In many ways the history of football media is the history of the media. While the press helped popularise football, football helped make newspapers a mass-market product. Newsreels brought moving footage of the game to the masses and radio brought live coverage into their homes; football was a key selling point of both. Today, if you listen to most regional radio stations on a Saturday or Sunday afternoon you’ll still find their schedules dominated by commentary of the local football team’s game. The UK has two talk radio stations, one devoted entirely to sport, the other a mix of news and sport. Football dominates both. In the weeks following the 9/11 attacks, Radio Five Live interrupted a breaking news story about a possible plane hijack for live coverage of a press conference with England captain David Beckham ahead of a crucial World Cup qualifier with Greece. Now, you might think that demonstrates slightly skewed news values from whoever was making the editorial decisions on the day (and I might be inclined to agree with you) but ask yourself this: when was the last time a football match was interrupted for a breaking news story?

And what of television? In the 1950s it cemented football’s place as the nation’s favourite sport while the game boosted TV-set sales. In the early 1990s with football’s reputation in the gutter and Rupert Murdoch’s News Corporation on the brink of collapse, English football and the media came together once more to support each other in the quest for global domination. Without the money generated through Sky’s coverage of the Premier League, it is highly unlikely that Murdoch would have come to dominate the British media in quite the manner that he has. So here’s another question for you: would the Leveson Inquiry have happened if the Premier League had stuck with ITV way back in 1992?

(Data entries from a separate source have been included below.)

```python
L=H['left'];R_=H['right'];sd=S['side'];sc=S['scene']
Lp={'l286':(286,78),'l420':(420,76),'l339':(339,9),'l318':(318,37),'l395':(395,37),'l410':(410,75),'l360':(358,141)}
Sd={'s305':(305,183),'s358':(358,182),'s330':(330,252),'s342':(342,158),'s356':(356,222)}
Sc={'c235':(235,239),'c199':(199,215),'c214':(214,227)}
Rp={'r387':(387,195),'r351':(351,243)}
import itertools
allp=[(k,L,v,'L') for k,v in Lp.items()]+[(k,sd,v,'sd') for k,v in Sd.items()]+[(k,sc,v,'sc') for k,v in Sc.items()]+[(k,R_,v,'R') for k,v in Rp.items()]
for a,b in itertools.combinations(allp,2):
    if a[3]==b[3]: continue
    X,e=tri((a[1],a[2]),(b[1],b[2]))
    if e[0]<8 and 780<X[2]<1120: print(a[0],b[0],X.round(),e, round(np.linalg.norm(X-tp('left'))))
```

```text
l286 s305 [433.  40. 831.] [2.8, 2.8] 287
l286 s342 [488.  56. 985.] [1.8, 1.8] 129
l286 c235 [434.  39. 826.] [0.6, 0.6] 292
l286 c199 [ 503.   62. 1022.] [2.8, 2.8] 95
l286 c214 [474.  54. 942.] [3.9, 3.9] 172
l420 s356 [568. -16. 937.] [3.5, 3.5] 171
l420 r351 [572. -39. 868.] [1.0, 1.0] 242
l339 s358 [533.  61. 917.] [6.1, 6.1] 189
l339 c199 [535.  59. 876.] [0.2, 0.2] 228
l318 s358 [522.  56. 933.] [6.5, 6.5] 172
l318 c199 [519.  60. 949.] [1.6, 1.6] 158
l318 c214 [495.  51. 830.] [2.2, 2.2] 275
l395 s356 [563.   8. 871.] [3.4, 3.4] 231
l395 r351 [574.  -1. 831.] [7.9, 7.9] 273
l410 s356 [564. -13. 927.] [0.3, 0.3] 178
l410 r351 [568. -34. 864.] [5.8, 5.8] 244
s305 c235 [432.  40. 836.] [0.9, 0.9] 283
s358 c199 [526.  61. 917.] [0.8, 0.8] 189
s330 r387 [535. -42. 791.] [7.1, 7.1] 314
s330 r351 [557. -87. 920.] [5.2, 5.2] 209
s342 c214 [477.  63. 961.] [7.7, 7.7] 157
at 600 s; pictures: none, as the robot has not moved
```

Along the way the media has helped turn football events into national events. It has even underpinned our obsession with celebrity and if you want to understand the switch from analogue to digital broadcasting, there is no better example than the football media. Beyond all that, the football media has played a crucial role in shaping key aspects of English culture including notions of patriotism and the stereotyping of other nationalities. It has reinforced class divisions as well as the definition of masculinity and the related marginalisation of women and tacit homophobia. Yet despite all this we don’t fully appreciate the importance of the relationship between these two cultural behemoths. Modern football and the modern media are locked together. Born at around the same time, they grew up together, got married young, grew old, renewed their vows and got rich. Sure there have been ups and downs but they’re in it for the long haul; there will be no divorce, it would be too complicated, too messy, and besides, I doubt they could live without each other. This is the story of that life-long love affair.